Starring Armie Hammer and Timothy Chalamet

Oliver (Hammer) is a graduate student who has arrived ("somewhere") in Northern Italy to study under Stuhlbarg's professor in the summer of 1983. His confidence and good looks are a hit with the local women and also Stuhlbarg's teenage son, Elio (Chalament). Over the course of the summer Oliver and Elio develop a strong friendship that slowly turns into something altogether deeper…

Director Luca Guadagnino (whose remake of Suspira is ready to be rolled out) likes stories that take their sweet time to reach their climax, as his most famous outings I Am Love and A Bigger Splash will testify. It might be worth it in the end but in the interim there's a lot of hanging around by the pool and under apricot trees, bike rides into town, discussions over breakfast and dinner, reading books and listening to music.

For large stretches here even the slow burning attraction between Hammer and Chalament is kept on the back boiler; the viewer can even doubt if there’s anything between them with the two both enjoying dalliances with Chiara (Victoire Du Bois) and Marzia (Esther Garrel) respectively. Call Me By Your Name doesn't seem to care what romance stories are supposed to do and is altogether stronger for it.

While this might frustrate an impatient audience Guadagnino is steadfast in his determination to develop the romance as naturally as possible.
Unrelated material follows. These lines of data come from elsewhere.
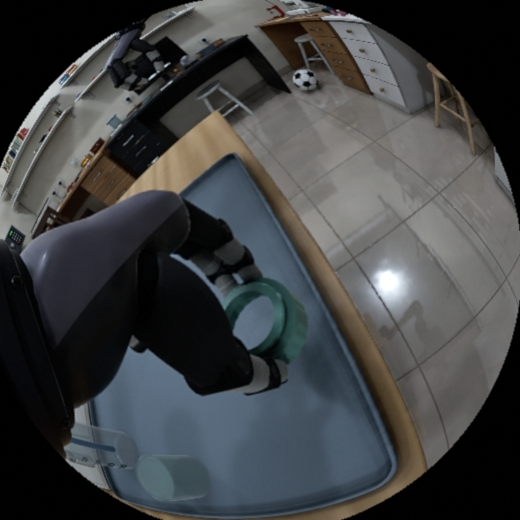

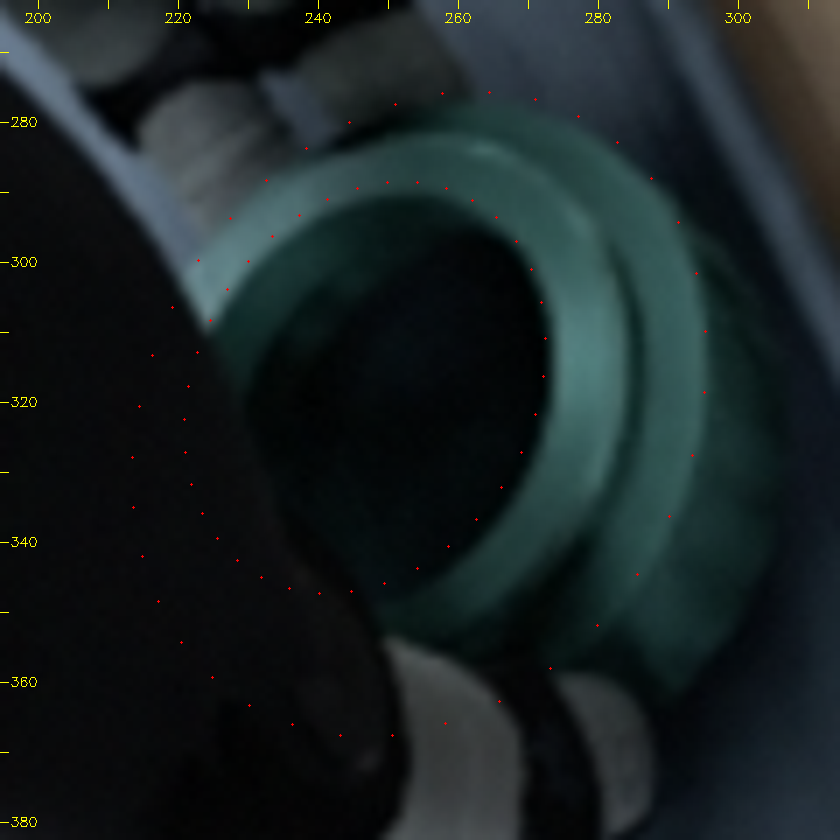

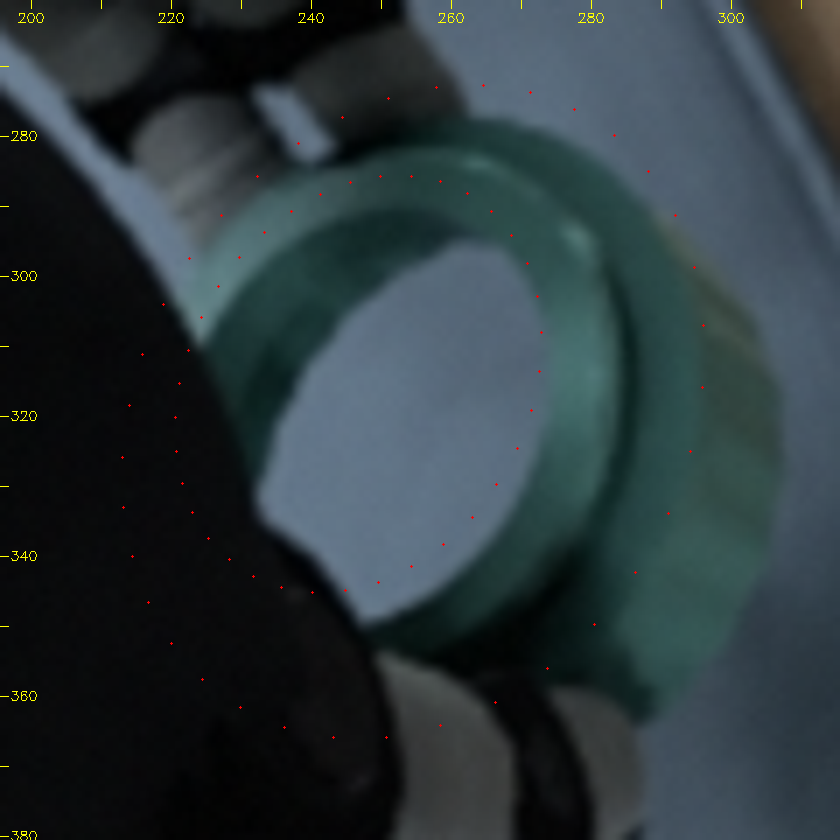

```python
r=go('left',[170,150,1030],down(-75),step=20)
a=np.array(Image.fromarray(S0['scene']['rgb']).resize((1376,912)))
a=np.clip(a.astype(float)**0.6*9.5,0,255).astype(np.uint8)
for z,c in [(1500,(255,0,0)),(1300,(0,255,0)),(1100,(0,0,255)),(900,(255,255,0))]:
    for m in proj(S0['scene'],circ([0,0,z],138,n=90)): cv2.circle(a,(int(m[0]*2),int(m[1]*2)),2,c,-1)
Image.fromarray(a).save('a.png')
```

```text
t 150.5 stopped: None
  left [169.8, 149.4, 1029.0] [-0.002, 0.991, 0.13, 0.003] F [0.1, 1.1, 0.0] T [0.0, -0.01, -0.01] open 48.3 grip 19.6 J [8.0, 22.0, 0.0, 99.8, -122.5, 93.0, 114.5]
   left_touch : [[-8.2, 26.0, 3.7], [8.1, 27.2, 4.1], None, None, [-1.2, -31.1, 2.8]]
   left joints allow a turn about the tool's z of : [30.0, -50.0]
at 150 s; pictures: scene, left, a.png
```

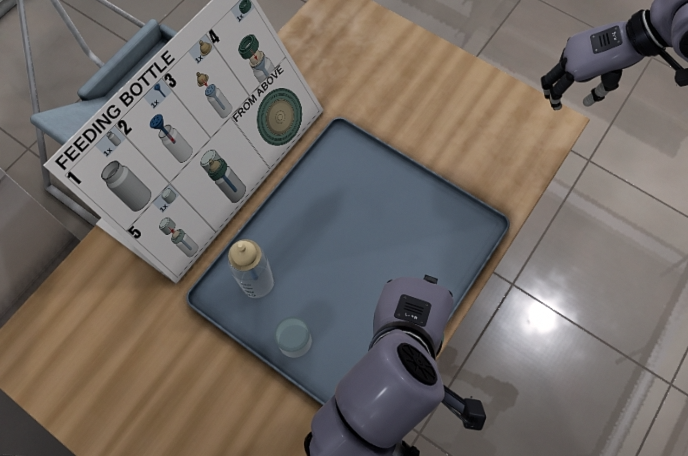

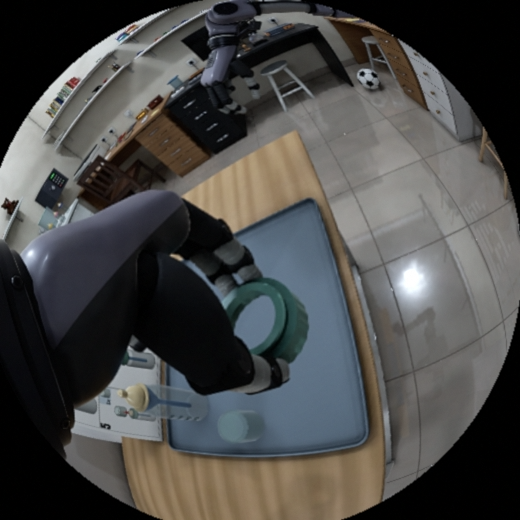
We're deep into the second act before Elio even hints that this is something more than just friendship, which is immediately rebuked by Hammer who warns the boy, "We can’t talk about these things." Guadagnino wants the outpouring of emotions that do eventually come to be earned. And it certainly does that.
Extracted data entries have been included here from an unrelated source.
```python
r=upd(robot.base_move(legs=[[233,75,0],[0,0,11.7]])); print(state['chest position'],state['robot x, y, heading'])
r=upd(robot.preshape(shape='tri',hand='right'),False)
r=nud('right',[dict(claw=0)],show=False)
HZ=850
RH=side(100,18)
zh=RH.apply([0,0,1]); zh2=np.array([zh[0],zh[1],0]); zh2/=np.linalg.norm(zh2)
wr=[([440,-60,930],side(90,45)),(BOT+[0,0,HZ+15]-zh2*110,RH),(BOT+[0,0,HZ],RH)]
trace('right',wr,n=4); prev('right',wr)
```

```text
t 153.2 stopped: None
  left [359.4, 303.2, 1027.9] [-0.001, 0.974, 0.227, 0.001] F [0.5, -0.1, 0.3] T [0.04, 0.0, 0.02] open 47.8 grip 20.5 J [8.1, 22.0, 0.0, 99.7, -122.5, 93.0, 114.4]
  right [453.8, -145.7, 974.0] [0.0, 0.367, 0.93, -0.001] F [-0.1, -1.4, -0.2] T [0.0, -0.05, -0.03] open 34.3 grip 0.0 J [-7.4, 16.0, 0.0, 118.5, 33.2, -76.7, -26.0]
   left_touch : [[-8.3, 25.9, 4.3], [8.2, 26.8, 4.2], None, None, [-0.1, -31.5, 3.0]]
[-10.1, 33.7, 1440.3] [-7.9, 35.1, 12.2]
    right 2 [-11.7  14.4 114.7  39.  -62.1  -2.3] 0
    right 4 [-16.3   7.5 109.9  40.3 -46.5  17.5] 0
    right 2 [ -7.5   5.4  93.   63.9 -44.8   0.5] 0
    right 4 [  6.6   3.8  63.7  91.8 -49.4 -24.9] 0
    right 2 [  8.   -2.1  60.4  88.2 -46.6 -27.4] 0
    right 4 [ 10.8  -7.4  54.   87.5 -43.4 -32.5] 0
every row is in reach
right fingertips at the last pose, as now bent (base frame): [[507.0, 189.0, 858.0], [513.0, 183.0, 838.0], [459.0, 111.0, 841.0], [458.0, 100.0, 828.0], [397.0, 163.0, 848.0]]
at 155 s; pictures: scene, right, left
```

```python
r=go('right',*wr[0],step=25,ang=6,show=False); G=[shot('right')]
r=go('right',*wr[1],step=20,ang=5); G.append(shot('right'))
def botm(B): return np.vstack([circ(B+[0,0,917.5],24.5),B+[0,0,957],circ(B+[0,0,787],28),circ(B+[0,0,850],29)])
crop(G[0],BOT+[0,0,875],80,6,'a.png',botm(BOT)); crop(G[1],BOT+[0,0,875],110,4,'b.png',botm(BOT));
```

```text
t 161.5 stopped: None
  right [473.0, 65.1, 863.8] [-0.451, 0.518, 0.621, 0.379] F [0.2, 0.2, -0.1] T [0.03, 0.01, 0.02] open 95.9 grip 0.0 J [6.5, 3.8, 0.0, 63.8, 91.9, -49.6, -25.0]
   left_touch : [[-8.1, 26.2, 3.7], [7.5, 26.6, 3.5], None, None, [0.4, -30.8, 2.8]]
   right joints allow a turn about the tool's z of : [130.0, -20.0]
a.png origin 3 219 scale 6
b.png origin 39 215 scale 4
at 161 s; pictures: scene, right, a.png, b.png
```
Both Hammer and newcomer Chalamet are on the same page; the former (currently enjoying roles in more arthouse films) keeping things light and breezy, the latter unsure if what he is feeling is real/allowed.
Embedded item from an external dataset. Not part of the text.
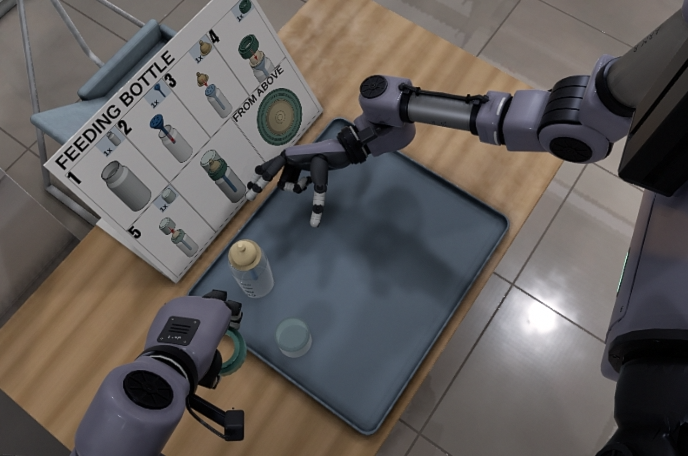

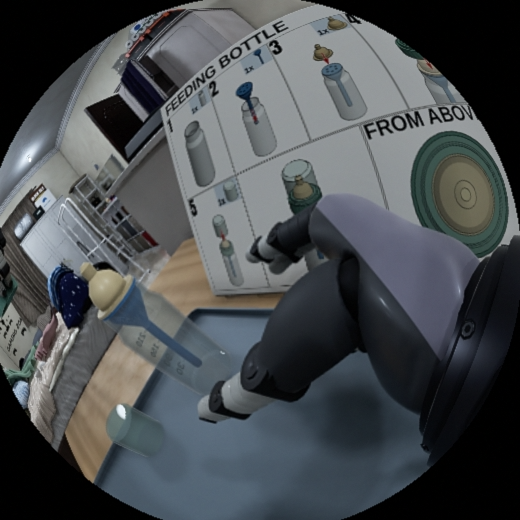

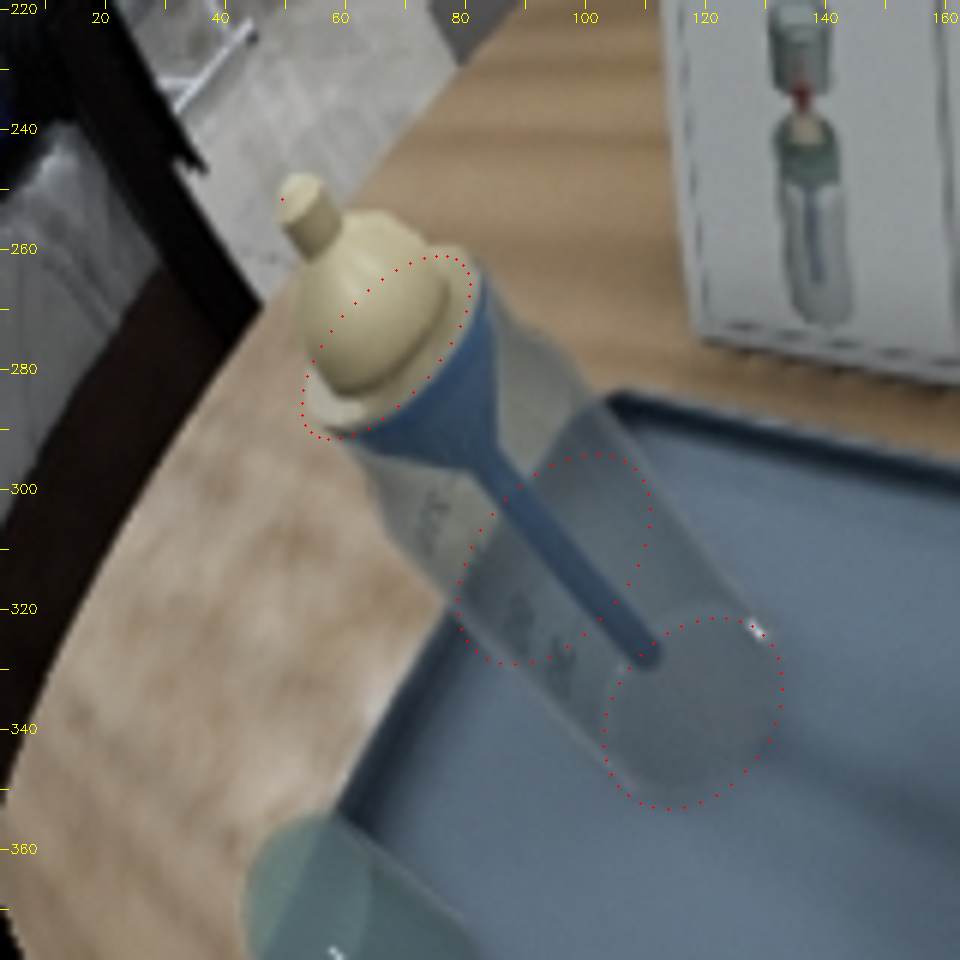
The slow pacing can be its undoing at times, however. While one appreciates the naturalistic approach Guadagnino takes the director then seems reluctant to call time, dragging some scenes out beyond their use and adding epilogue after epilogue; there are at least three moments when it looked like the credits will roll but the director insists on adding scene whose importance is questionable.

A better follow up to I Am Love than A Bigger Splash was.